West Coast appeared twice in recorded cricket. The first match was a first-class match against Wellington in 1879 at the Basin Reserve. (Note: This match is not always considered to hold first-class status with some cricket writers considering that the teams were not sufficiently high quality to be classified at that level. The Association of Cricket Statisticians and Historians considers it to be "doubtful", but does classify it as first-class.) Captained by George Anson, the team won its only appearance in first-class cricket by 6 wickets. In the low-scoring match, William Barton scored 75 not out in West Coast's first innings; the next-highest score in the match was 26. The team's second appearance came in a one-day match against Wellington in 1882. The New Zealand captain and cricket historian Dan Reese later wrote: "For a couple of years ... Wanganui cricket reached first-class standard, chiefly on account of Barton, then the best batsman in New Zealand, being resident there. But neither before nor since have they been first-class."

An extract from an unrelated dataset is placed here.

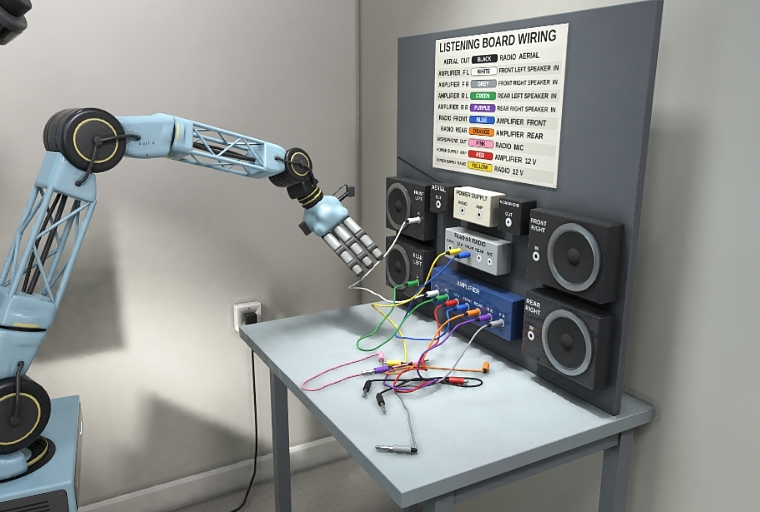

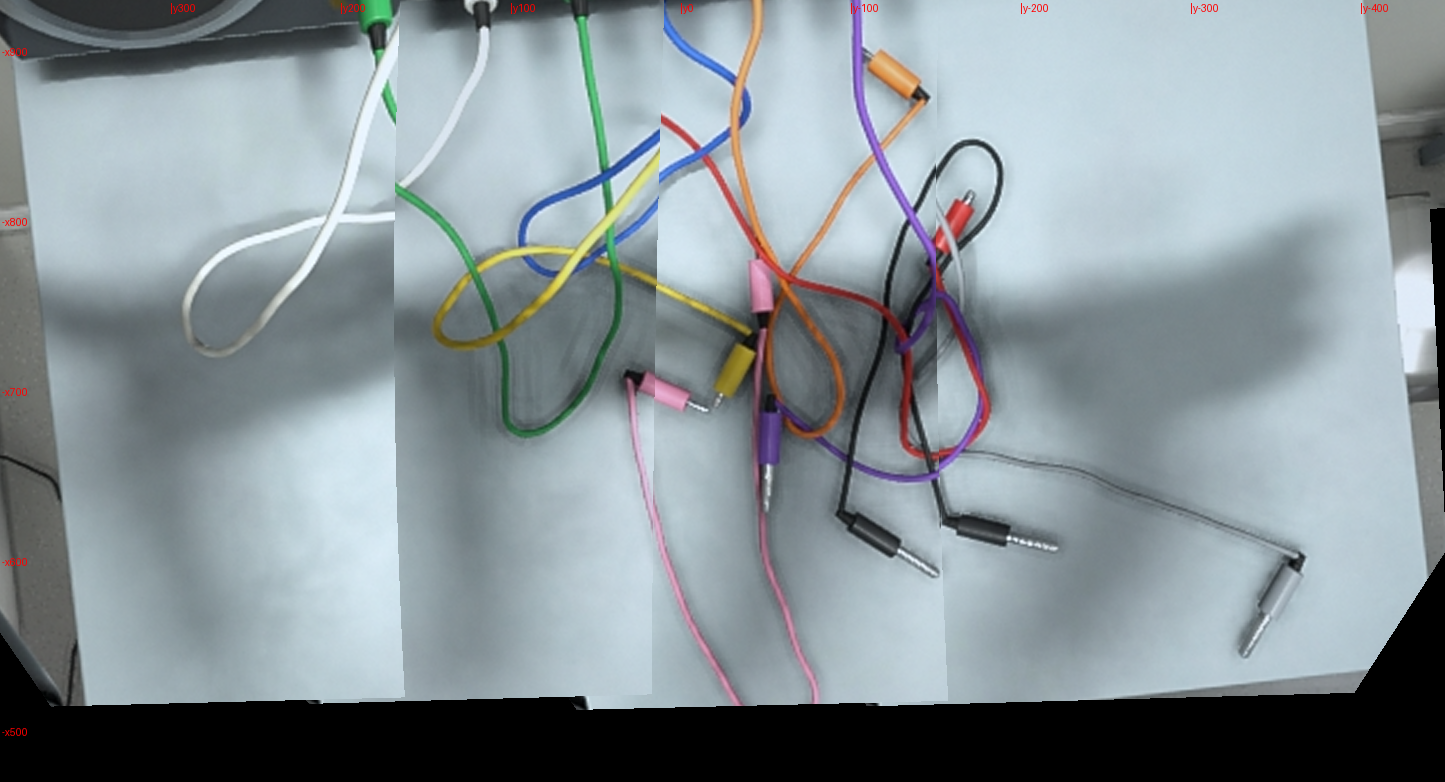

A West Coast Cricket Association was formed in 1888, based in Wanganui and including Hāwera and Feilding. It lapsed in the 1890s, and never fielded a representative team. It should not be confused with the South Island's West Coast Cricket Association, formed around the same time, based in Greymouth, which is still in existence.

==List of first-class cricketers==
The 1879 first-class match was the only first-class fixture that six of the 11 cricketers who played for West Coast appeared in. Four of the West Coast players had previously played in a match now considered first-class, with opening batsman John Fulton the only one to have played in more than three first-class matches before the game. Only Christopher Cross, who played in a total of 22 first-class matches, went on to make more than 10 first-class appearances.

- George Anson
- William Barton
- Christopher Cross
- Henry Fitzherbert
- John Fulton
- John Lockett
- Thomas McGregor (Note: A left-arm bowler, McGregor took two wickets in the 1879 first-class match, the only one in which he is recorded. No biographical details are known.)
- William Moore (Note: Born at New Plymouth in 1862, the 1879 first-class match was the only one in which Moore is recorded. He scored three runs in his only innings. A printer by trade, he died at Wellington in 1894.)
- John Notman (Note: Notman recorded a duck in his only first-class match. He was born in London in 1850 and worked as a commercial agent after migrating to New Zealand. He played other matches for Wanganui, including against the touring Australians in 1881. He died at Wanganui in 1909.)